Chi è in cerca di informazione vera, seria, entusiasta su Apple dovrebbe investire più tempo su Quora chez Akko e meno su certe trappole per erogare pubblicità mediocre con il pretesto di informare.

Idee da computare

Oggi sono dalle parti di TEDxModena (e saluto molto volentieri chi fosse presente).

Faccio lo spettatore. Se fossi stato uno speaker avrei probabilmente tenuto una presentazione sul web che vorrei. Per dire che dobbiamo semplicemente trovare quello che merita, usarlo e mantenerci degni di quello che ci viene offerto.

Uno degli esempi che avrei fatto è WolframAlpha, il motore di ricerca computazionale che compie dieci anni proprio oggi. Niente tracciamenti, niente spazzatura, niente forum di scimmie urlatrici, niente fake news, niente pubblicità invasiva.

Cioè moltissimo. Uno specchio dello spirito con cui è partita Internet e che dovremmo ritrovare dentro noi, prima di chiedere alcunché fuori da noi.

Strip Different

Più che la festa per l’apertura formale di Apple Park, più che il ricordo di Steve Jobs, più che il concerto – pare – di Lady Gaga, quello che mi porto a casa dal resoconto di MacRumors è che la struttura del palco a strisce arcobaleno è stata progettata dal team di Jony Ive.

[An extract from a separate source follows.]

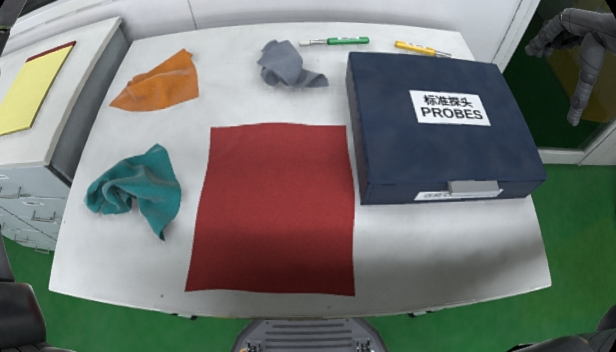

È fatta per essere smontata e montata in tempi molto brevi. Nonché per essere riconoscibile da altre, un palco Apple.

Un palco progettato da un’azienda impegnata per mestiere su tutt’altro. Che però non disdegna di avere le idee più che chiare su come debba essere costruito il proprio quartier generale. E così le scale di vetro dei propri negozi. Oppure, appunto, lo stage per uno o più eventi speciali.

Si può pensare, nel bene o nel male a scelta, che sia un’azienda come tutte le altre?

Tu chiamale se vuoi evasioni

Nella eccellente analisi di Horace Dediu sullo stato di Apple e di iPhone colgo questa perla:

Dal lancio di iPhone, le vendite di Apple hanno raggiunto 1,918 trilioni di dollari, circa mezzo trilione dei quali si è accumulato sotto forma di reddito.

Di questo mezzo trilione di guadagni, 360 miliardi sono andati agli azionisti e 131 miliardi sono stati pagati in tasse.

Equivale a una tassazione sul reddito del ventisei percento circa.

Si può ovviamente discutere sulla percentuale e se sia etica, appropriata o altro.

Però, quando si parla delle evasioni o elusioni fiscali di Apple, si dovrebbe quanto meno alzare un sopracciglio. O l’analisi di Dediu è numericamente sbagliata, cose che fatico a credere una volta letto l’articolo, o in effetti Apple le tasse le paga. I tredici miliardi chiesti all’Irlanda dalla Commissione Europea sono il dieci percento della cifra di cui sopra, giusto per contestualizzare.

Un classico che emoziona

World of Warcraft come è oggi è impegnativo e appassionante.

Così come è nato quindici anni fa, chiedeva pazienza e restituiva emozione.

Non ho tempo per giocare stabilmente e guardo magari a un giorno nel quale girerò per Azeroth scortato dalle figlie, ma questo agosto WoW Classic lo voglio provare in ogni caso.

Di cose impegnative e appassionanti sono pieno, mentre l’emozione rimane merce rara.

Un non comune sentire

A seguito dello sproloquio di ieri comprendente IA Writer, devo riportare il dettaglio dei miglioramenti tipografici apportati al programma.

Lo trovo entusiasmante da un punto di vista ideale, indipendentemente dal gradimento o meno per i nuovi font. I quali però sono espressamente studiati per consentire variazioni e aggiustamenti in quantità praticamente infinita per figurare al meglio su ogni apparecchio e in ogni configurazione. Ci sono compensazioni automatiche delle spaziature orizzontali e verticali, un lavoro appassionato per arrivare a un font che riunisca le caratteristiche migliori di monospaziato e proporzionale insieme.

Dove si capisce che la strada è interessante, è qui:

La parte folle è che probabilmente non ti accorgerai di niente. Però lo potresti sentire.

I font sono su GitHub, scaricabili gratuitamente.

A una software house indipendente, che potrebbe tranquillamente cavarsela con un menu di otto font abituali, veramente non so che cosa si potrebbe chiedere di più. Anche solo scaricare i font, che non costa niente, è un sostegno per quanto piccolo alla loro causa, che oggi è tangente alla causa per la buona tipografia.

Forse non si vede, ma la tipografia è una causa cruciale. Perché si sente.